Помимо постройки юрты, Бронский немедленно по приезде занялся множеством самых разнообразных работ. Он ставил сети на реке, даже плёл тальничные верши и загружал их по озёрам не хуже природных якутов, рубил дрова в лесу, косил сено и вывозил его зимою в город на собачьей нарте. Каждую осень, вместе с толпою городских обитателей, он отправлялся на "торос", странный и азартный промысел, где рыбаки балансируют на тонком и движущемся льду, опираясь на длинные палки, брошенные плашмя, и вычерпывают из проруби, вместе со стеклообразной щугой, отборную рыбу, обезумевшую от нереста. В самом разгаре зимы Брянский долбил пешнёй двухаршинный лёд на средине реки, чтобы заметать волосяную сеть сквозь косо вырубленное "корыто", более похожее на рудокопную штольню, чем на обыкновенную прорубь.
В противоположность Горскому, другому универсальному работнику города Пропадинска, Бронский не любил ремёсла и ощущал влечение к грубому чернорабочему труду, от которого трещала спина, и мускулы рук напрягались как узловатые верёвки. Только для печной работы он делал исключение, быть может, потому, что приходилось возиться с камнем и глиной, пачкаться в грязи, переносить увесистые ноши, и работа казалась ему достаточно трудной и грубой.

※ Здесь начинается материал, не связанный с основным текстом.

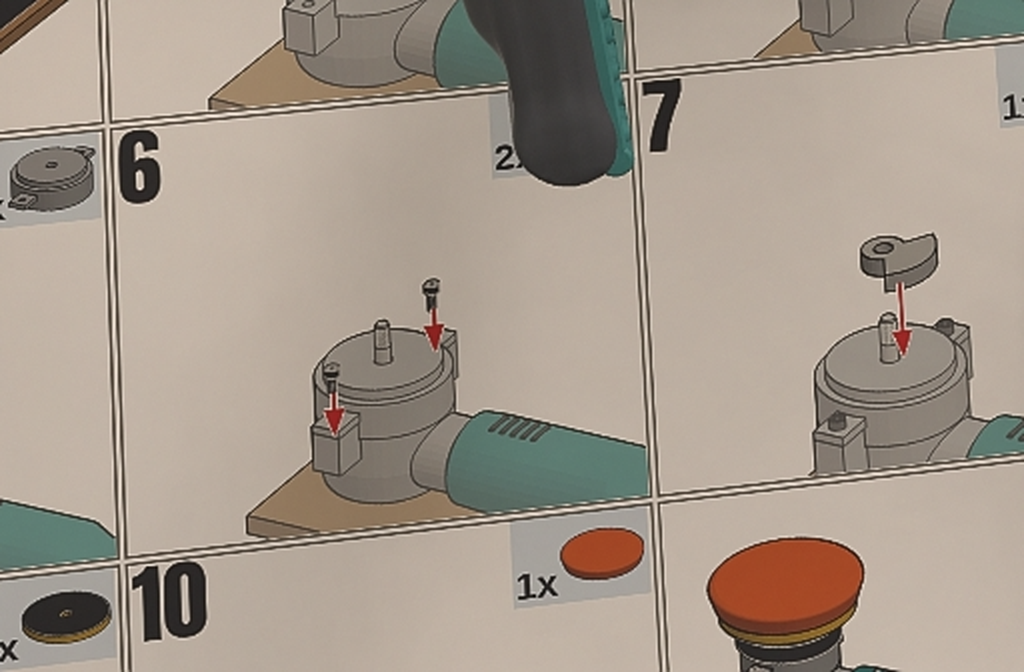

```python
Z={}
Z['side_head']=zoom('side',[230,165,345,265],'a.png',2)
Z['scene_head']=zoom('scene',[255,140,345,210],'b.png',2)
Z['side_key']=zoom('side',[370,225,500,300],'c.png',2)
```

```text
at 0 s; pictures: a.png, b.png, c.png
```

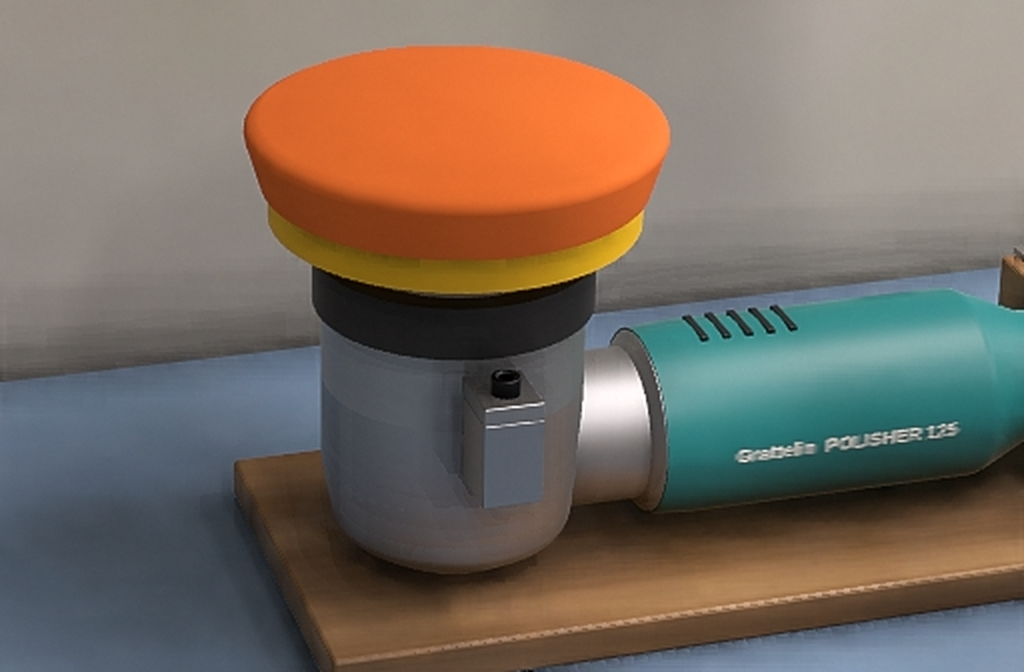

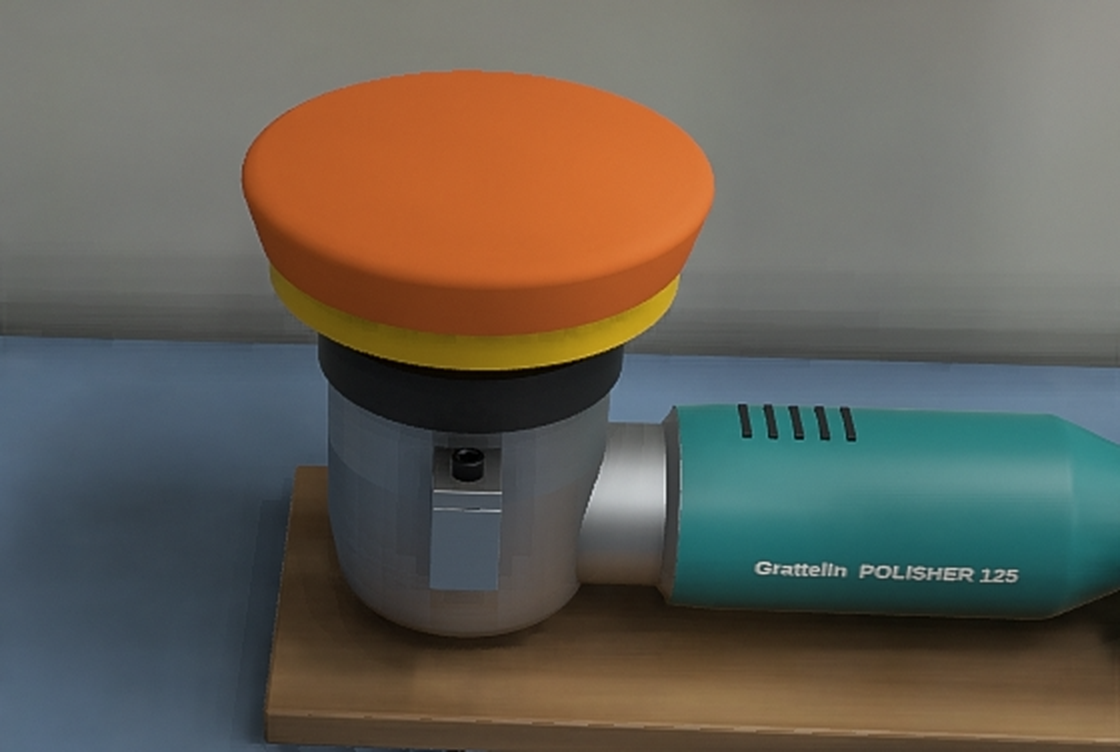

Это было развитие привычки, заложенной ещё в Берлине; оно соответствовало его характеру, прямому и решительному, как будто высеченному из камня. Его небольшое, но прочно построенное тело стало как каменное; он был нечувствителен к лишениям; мог при случае обходиться без еды, а ночью без сна; простаивал часами по колено в ледяной воде, среди острых осколков льда, намерзающих у края отмели; косил болотную траву по пояс в мочаге и пил воду прямо из-под ног, из лужи, кишевшей тлями и ещё Бог знает чем.
Здоровье его было несокрушимо, руки окрепли и отвердели, и товарищи часто жаловались на его пожатие, похожее на приветствие стальных тисков. Бронский был рыжеватый блондин, у него были большие голубые глаза, немного близорукие, с открытым и почти простодушным взглядом, но челюсти у него были крупные и как будто постоянно крепко стиснутые. В его лице играл яркий румянец, заливавший щёки и переходивший на лоб и подбородок. Из-за этого румянца на него заглядывались пропадинские девицы, ибо лицо, "румяное как огонь", "красное как кровь", считается на полярном севере лучшим признаком мужской красоты.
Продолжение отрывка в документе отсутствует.